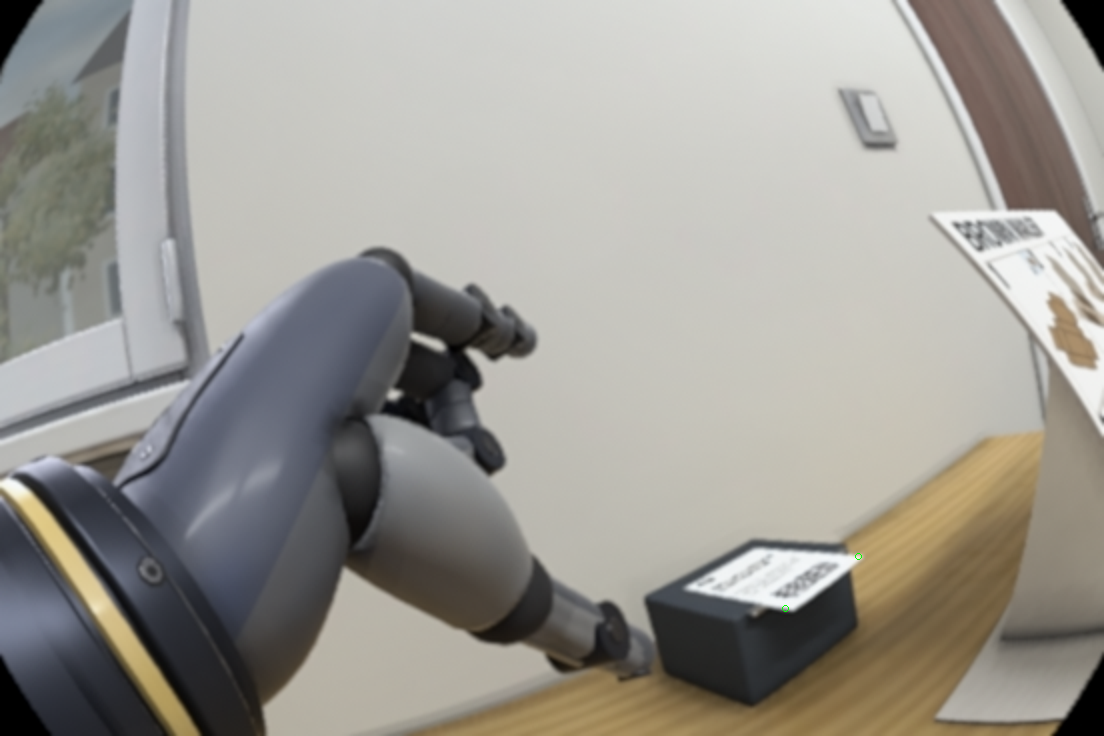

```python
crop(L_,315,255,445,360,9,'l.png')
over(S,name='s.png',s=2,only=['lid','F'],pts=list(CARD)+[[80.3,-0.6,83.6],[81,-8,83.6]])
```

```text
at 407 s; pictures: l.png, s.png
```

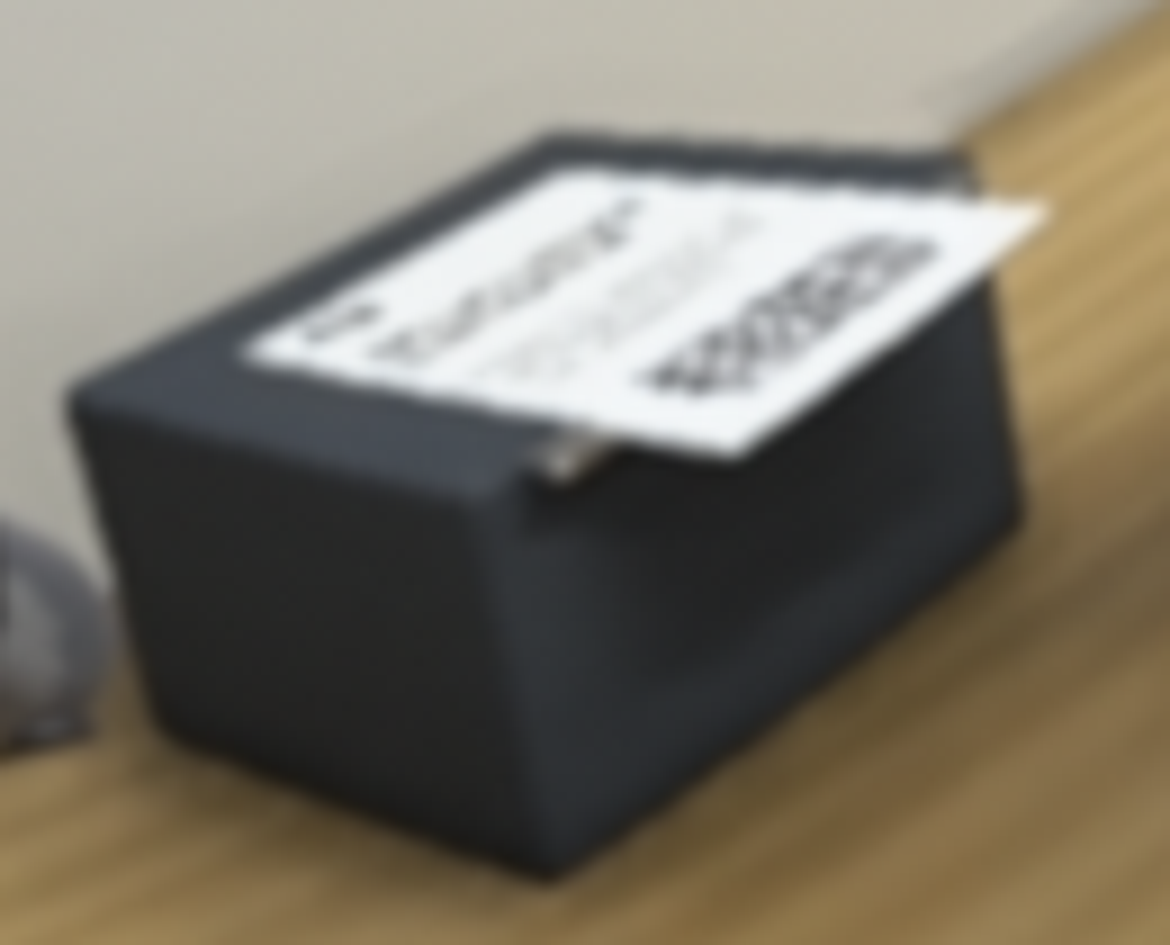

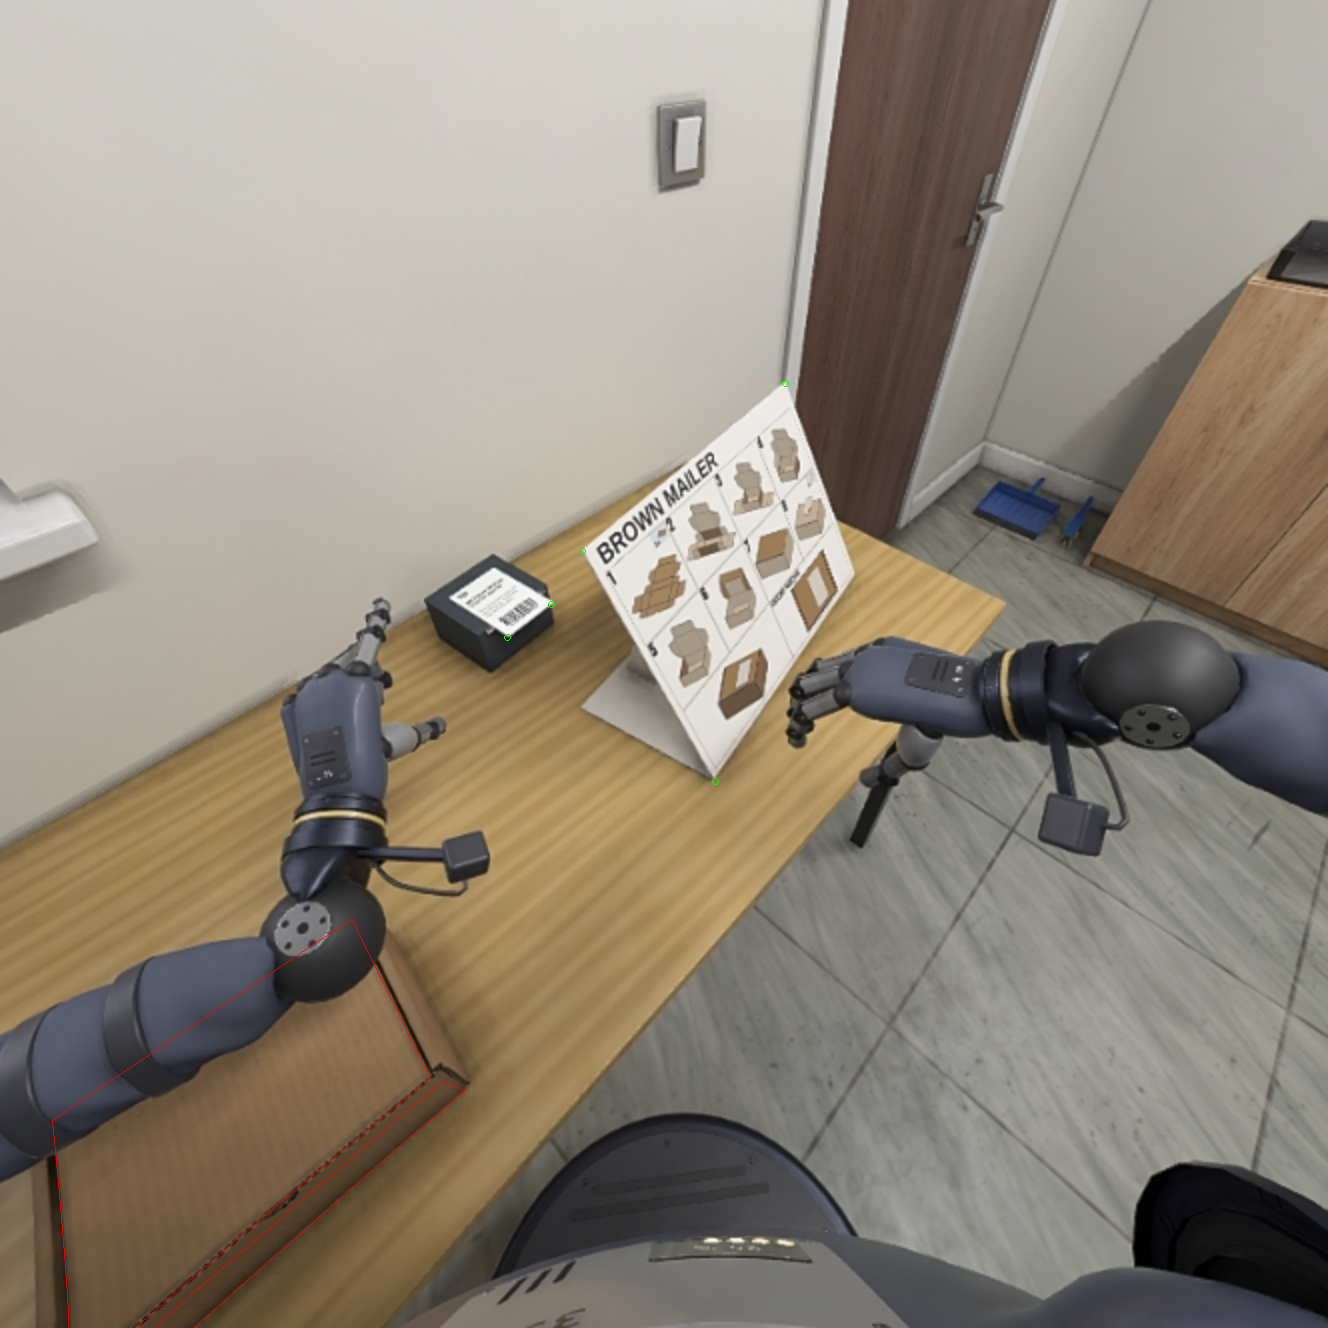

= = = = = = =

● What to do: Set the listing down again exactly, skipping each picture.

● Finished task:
```python
crop(L_,315,255,445,360,9,'l.png')
over(S,name='s.png',s=2,only=['lid','F'],pts=list(CARD)+[[80.3,-0.6,83.6],[81,-8,83.6]])
```

```text
at 407 s; pictures: l.png, s.png
```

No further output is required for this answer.